MicroBT WhatsMiner M50, M50S, and M53 ASICs: Full Review – Features, Profit, and Payback
On April 6, 2022, the innovative ASIC MicroBT WhatsMiner M50S, M50, and M53 were unveiled at the Bitcoin 2022 conference in Miami, USA. This occurred on Industry Day. The devices are both energy efficient and have a high hashrate. Liquid cooling is also used by the Whatsminer M53.
The M50 and M50S are built in the conventional MicroBT style, with an extended casing and top-mounted power supplies. Two strong fans keep the room cool.
The M53 ASIC appears to be a flat box with only the bare minimum of outputs. Samsung 5 nm chips are used in all of the products. They are around 15% more efficient than the M30 series before them.

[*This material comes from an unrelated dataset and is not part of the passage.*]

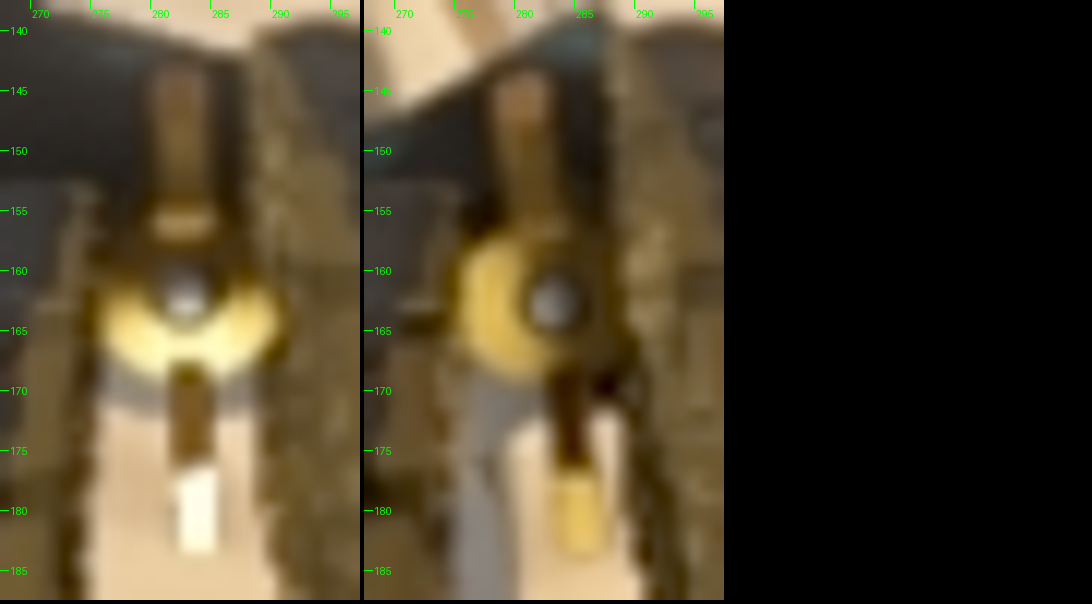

The new miners drew consumers’ attention first and mainly because of their technical capabilities. It will be able to produce and export 30,000 units every month, according to the company.
Whatsminer M50S Standards
The following are the claimed characteristics of the Whatsminer M50S, which may change significantly from the actual ones, particularly in terms of hashrate and power consumption. Typically, the first value is slightly lower, whereas the second value is slightly higher:
Hashrate — 126 Th/s
Power consumption — 3 276 W
Energy efficiency — 26 J/TH
Availability date — Q3 2022
Profitability of Whatsminer M50S
Using the manufacturer’s specifications as a starting point, the Bitcoin network’s complexity as of 04.06.2022, the exchange rate of BTC = 45,000 USD, and the cost of electricity = 0.04 USD per 1 kWh, we can estimate the profit the new M50S ASIC will generate:
– 22 USD per day;
– 660 per month;
– 7,920 per year.
Whatsminer M50S Payback
The retail price of the new ASIC has been estimated at 10,924 USD so far, ignoring logistics and shipping to each individual region. With the miner’s reported characteristics, the payback period is 1.4 years, allowing for a net profit before the next bitcoin halving.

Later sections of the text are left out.